Many features require bots, but they don’t require “complicated” bots. I think it would be very useful to be able to run bots, aka automatic treatment of messages, directly inside deltachat:
Individual bots, like downloader, AI, text to image, voice to image, Mastodon bridge… will only take instructions from me and talk to me, they will handle potentially private data so I’d rather use something I trust than something public
For many if not all of these usecases there’s no need for an always-on computer running somewhere, I can do it from my own device. But if I really want to I can install DeltaChat anywhere and run the bot there.
There’s a huge security window to look at here because the bot should be able to basically do anything
The ability to host client-side bots (bots running in a Deltachat client) would have advantages.
easier to host and test bots
harder to block bots (especially if they offered their own source code)
harder to do traffic analysis (is the target talking to a human or a bot? is the target a bot?)

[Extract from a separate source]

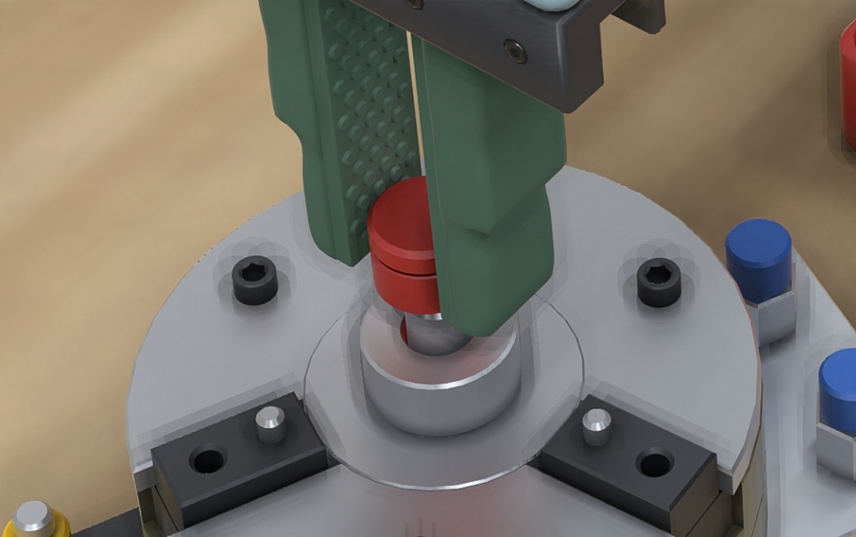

easier to add experimental functionality to the client
The main disadvantage, bot downtime, could be mitigated where necessary by hash-based indexes of identical sibling bots, and people sending bot contacts to one another. At least one of the identical bots should be up almost all the time.
Security
Bots could be public, private (ignoring messages not from whitelisted contacts), or internal (interacting only with the accounts of their host client). Internal bots could implement functions (like link preview, backup, reading aloud, transcribing, etc.) if added to a chat.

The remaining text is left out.